Fnet,x = mv^2/r = -Ff*cosA + Fn*sinA
mv^2/r = -us*Fn*cosA + Fn*sinA
mv^2/r = Fn(-us*cosA + sinA)
v^2 = [rFn(-us*cosA + sinA) / m]
v^2 = (2pi*rW)^2= [rFn(-us*cosA + sinA) / m]
W^2 = Fn(-us*cosA + sinA) / mr4pi^2
W = sqrt[Fn(-us*cosA + sinA) / mr4pi^2]

FncosA + usFnsinA - mg = 0
Fn(cosA+us*sinA) = mg
Fn = mg / (cosA+us*sinA)

W = sqrt[Fn(-us*cosA + sinA) / mr4pi^2]
W = sqrt[(mg / (cosA+us*sinA))(-us*cosA + sinA) / mr4pi^2]
W = sqrt[(g)(-us*cosA + sinA) / (r4pi^2)(cosA+us*sinA)]

2nd:
y = -Ff*sinA (downward)
x = Ff*cosA (leftward)

Fnet,x = mv^2/r = Ff*cosA - Fn*sinA
mv^2/r = us*Fn*cosA - Fn*sinA
mv^2/r = Fn(us*cosA - sinA)
v^2 = [rFn(us*cosA - sinA) / m]
v = (2pi*rW)
v^2 = (2pi*rW)^2 = [rFn(us*cosA - sinA) / m]
W^2 = [Fn(us*cosA - sinA) / mr4pi^2]
W = sqrt[Fn(us*cosA - sinA) / mr4pi^2]

FncosA + usFnsinA - mg = 0
Fn(cosA+us*sinA) = mg
Fn = mg / (cosA+us*sinA)

W = sqrt[Fn(us*cosA - sinA) / mr4pi^2]
W = sqrt[(mg / (cosA+us*sinA))(us*cosA - sinA) / mr4pi^2]
W = sqrt[(g)(us*cosA - sinA) / (r4pi^2)(cosA+us*sinA)]

Is this all correct?

Thanks
 
  • #34
Destrio said:
ok, so from the beginning

for Fn
y = Fn*cosA
x = Fn*sinA

for Ff
y = Ff*sinA (upward)
x = -Ff*cosA (rightward)
or
y = -Ff*sinA (downward)
x = Ff*cosA (leftward)

1st:
y = Ff*sinA (upward)
x = -Ff*cosA (rightward)

Fnet,x = mv^2/r = -Ff*cosA + Fn*sinA
mv^2/r = -us*Fn*cosA + Fn*sinA
mv^2/r = Fn(-us*cosA + sinA)
v^2 = [rFn(-us*cosA + sinA) / m]
v^2 = (2pi*rW)^2= [rFn(-us*cosA + sinA) / m]
W^2 = Fn(-us*cosA + sinA) / mr4pi^2
W = sqrt[Fn(-us*cosA + sinA) / mr4pi^2]

FncosA + usFnsinA - mg = 0
Fn(cosA+us*sinA) = mg
Fn = mg / (cosA+us*sinA)

W = sqrt[Fn(-us*cosA + sinA) / mr4pi^2]
W = sqrt[(mg / (cosA+us*sinA))(-us*cosA + sinA) / mr4pi^2]
W = sqrt[(g)(-us*cosA + sinA) / (r4pi^2)(cosA+us*sinA)]
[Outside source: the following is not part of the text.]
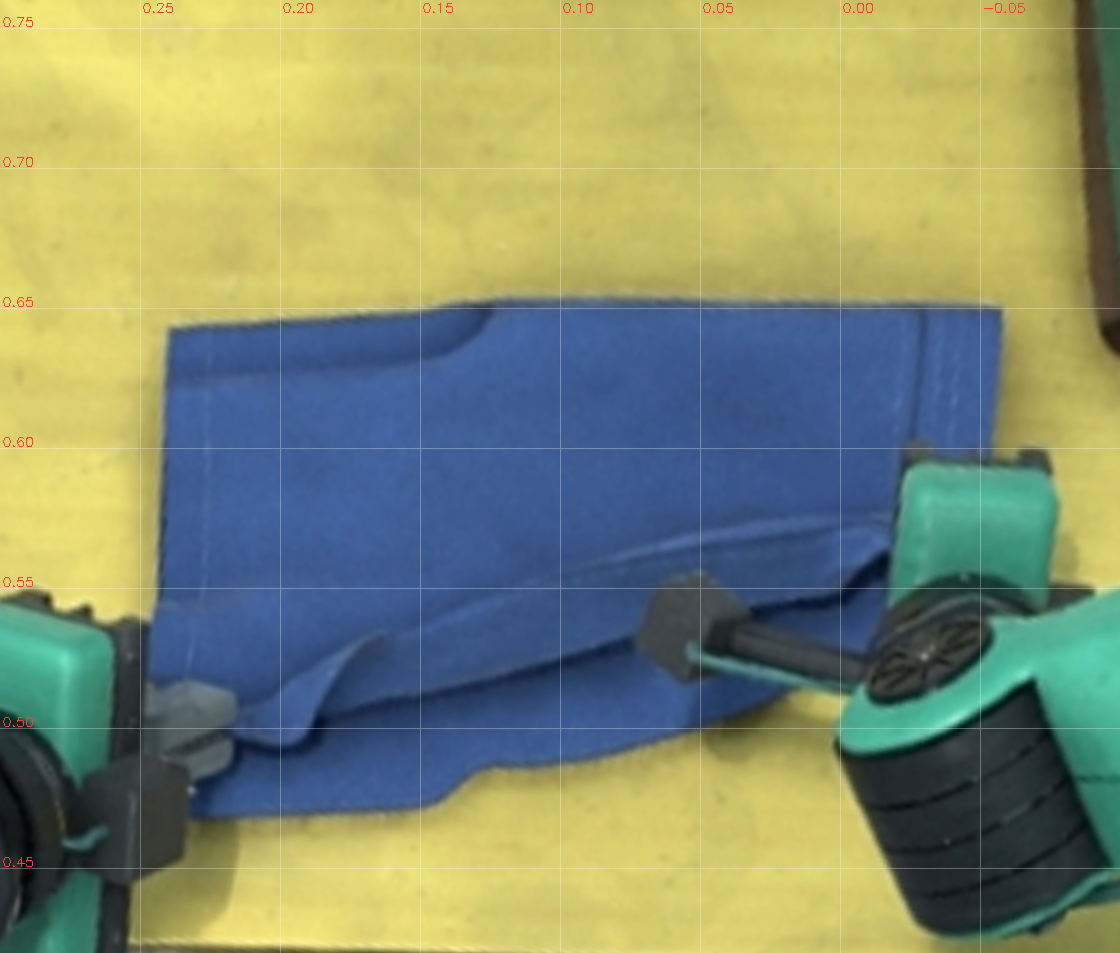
Yeah, the above looks good.

2nd:
y = -Ff*sinA (downward)
x = Ff*cosA (leftward)

Fnet,x = mv^2/r = Ff*cosA - Fn*sinA

think about this part again.

FncosA + usFnsinA - mg = 0

this too.

careful about directions.
 
  • #35
I'm confused
if the 1st is
y = Ff*sinA (upward)
x = -Ff*cosA (rightward)

shouldnt downward be -
and leftward be +?
 
  • #36
Destrio said:
I'm confused
if the 1st is
y = Ff*sinA (upward)
x = -Ff*cosA (rightward)

shouldnt downward be -
and leftward be +?

Yes. it should be downward. You didn't use downward in the equation though:

FncosA + usFnsinA - mg = 0

Why are you using the y-component of friction as upward here when it should be downward just as you said?
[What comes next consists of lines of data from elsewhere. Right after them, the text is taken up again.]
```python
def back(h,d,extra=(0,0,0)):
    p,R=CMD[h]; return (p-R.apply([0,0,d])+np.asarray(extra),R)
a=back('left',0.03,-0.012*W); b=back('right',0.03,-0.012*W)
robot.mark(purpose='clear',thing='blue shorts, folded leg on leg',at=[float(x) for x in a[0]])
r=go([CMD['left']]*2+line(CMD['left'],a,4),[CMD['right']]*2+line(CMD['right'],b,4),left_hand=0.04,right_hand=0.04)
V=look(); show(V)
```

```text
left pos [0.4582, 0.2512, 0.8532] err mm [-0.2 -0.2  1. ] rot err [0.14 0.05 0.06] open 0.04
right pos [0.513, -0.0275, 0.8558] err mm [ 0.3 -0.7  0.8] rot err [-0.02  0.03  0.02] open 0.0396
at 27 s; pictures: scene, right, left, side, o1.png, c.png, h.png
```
Also the Fnet,x equation is wrong.
 
  • #37
2nd:
y = -Ff*sinA (downward)
x = Ff*cosA (leftward)

Fnet,x = mv^2/r = -Fn*sinA + Ff*cosA

FncosA - usFnsinA - mg = 0

is this better?
 
  • #38
Destrio said:
2nd:
y = -Ff*sinA (downward)
x = Ff*cosA (leftward)

Fnet,x = mv^2/r = -Fn*sinA + Ff*cosA

The above equation isn't right. Describe how you are getting it.
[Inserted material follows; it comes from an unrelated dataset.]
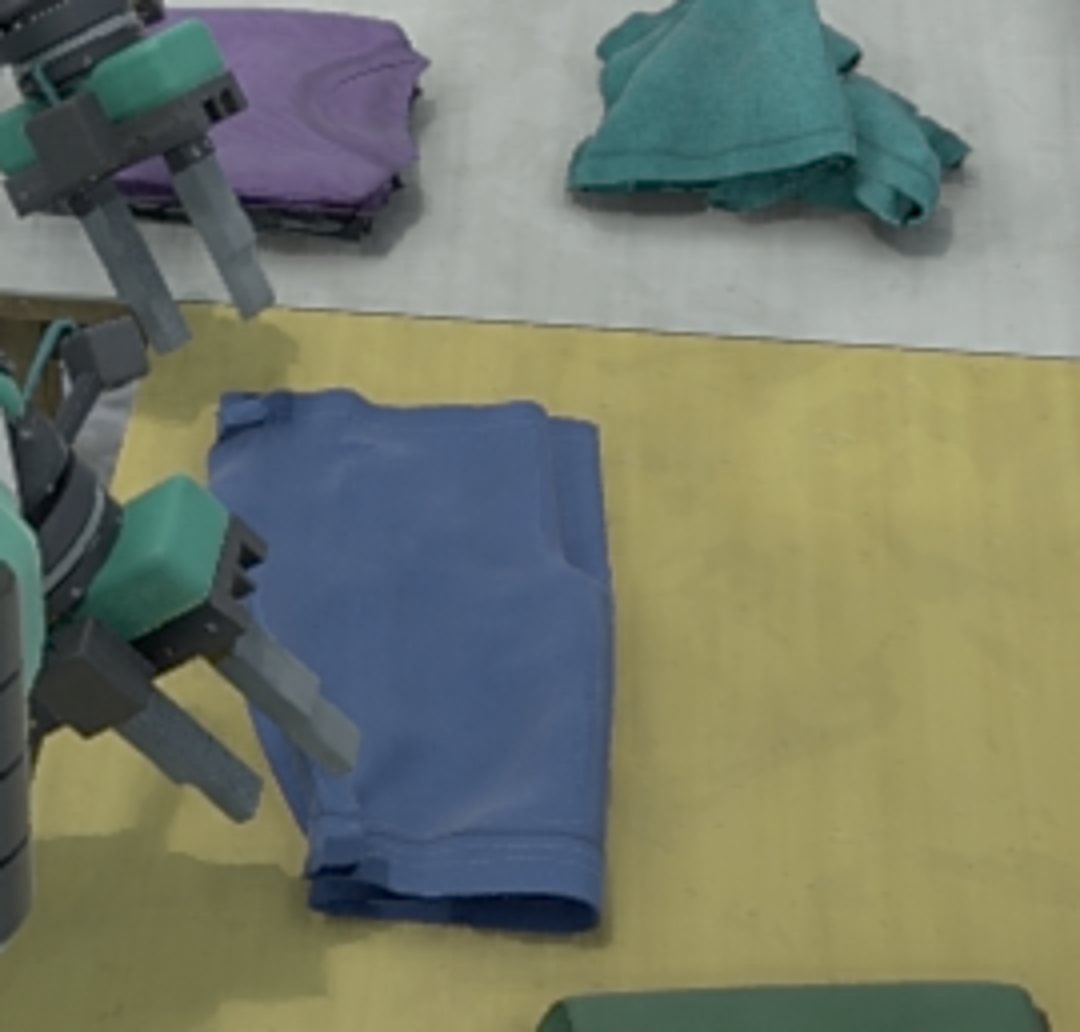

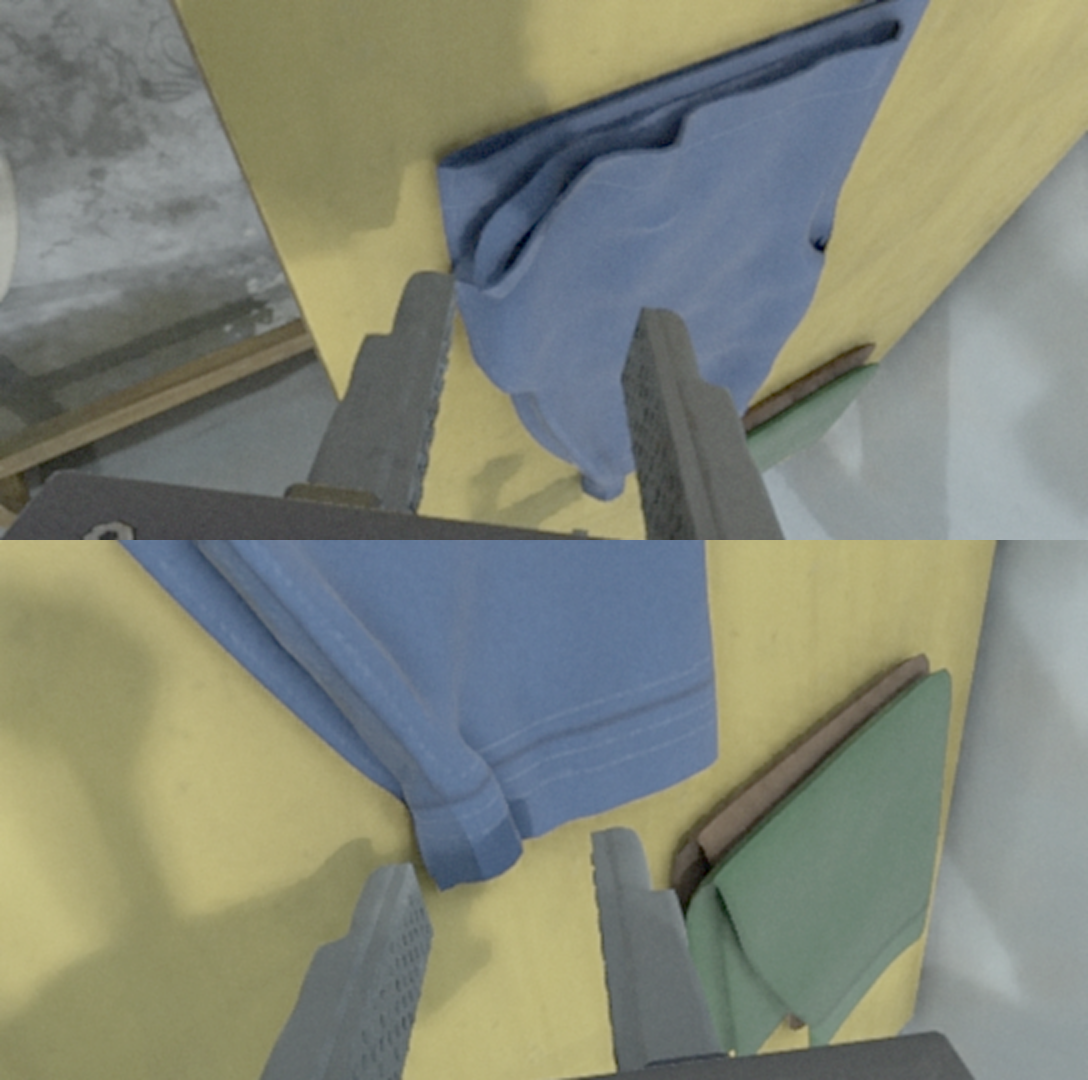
FncosA - usFnsinA - mg = 0

is this better?

yes, this one's right.
 
  • #39
ooh, I see what I was doing, I was reading the y component for Ff instead of the Fn component

Fnet,x = mv^2/r = Ff*cosA + Fn*sinA
 
  • #40
Destrio said:
ooh, I see what I was doing, I was reading the y component for Ff instead of the Fn component

Fnet,x = mv^2/r = Ff*cosA + Fn*sinA

There you go! :smile:
 
  • #41
Hurray!

So for part 2:

y = -Ff*sinA (downward)
x = Ff*cosA (leftward)

Fnet,x = mv^2/r = Ff*cosA + Fn*sinA
mv^2/r = us*Fn*cosA + Fn*sinA
mv^2/r = Fn(us*cosA + sinA)
v^2 = [rFn(us*cosA + sinA) / m]
v^2 = (2pi*rW)^2 = [rFn(us*cosA + sinA) / m]
W^2 = Fn(us*cosA + sinA) / mr4pi^2
W = sqrt[Fn(us*cosA + sinA) / mr4pi^2]

FncosA - usFnsinA - mg = 0
Fn(cosA - us*sinA) = mg
Fn = mg / (cosA - us*sinA)

W = sqrt[Fn(us*cosA + sinA) / mr4pi^2]
W = sqrt[(mg / (cosA - us*sinA))(us*cosA + sinA) / mr4pi^2]
W = sqrt[(g)(us*cosA + sinA) / (r4pi^2)(cosA - us*sinA)]
 
  • #42
Looks good!
 
  • #43
Excellent,
thanks very much for your help
This problem was terribly difficult to me, but I definitely understand the concepts of it better now :)
 
  • #44
Destrio said:
Excellent,
thanks very much for your help
This problem was terribly difficult to me, but I definitely understand the concepts of it better now :)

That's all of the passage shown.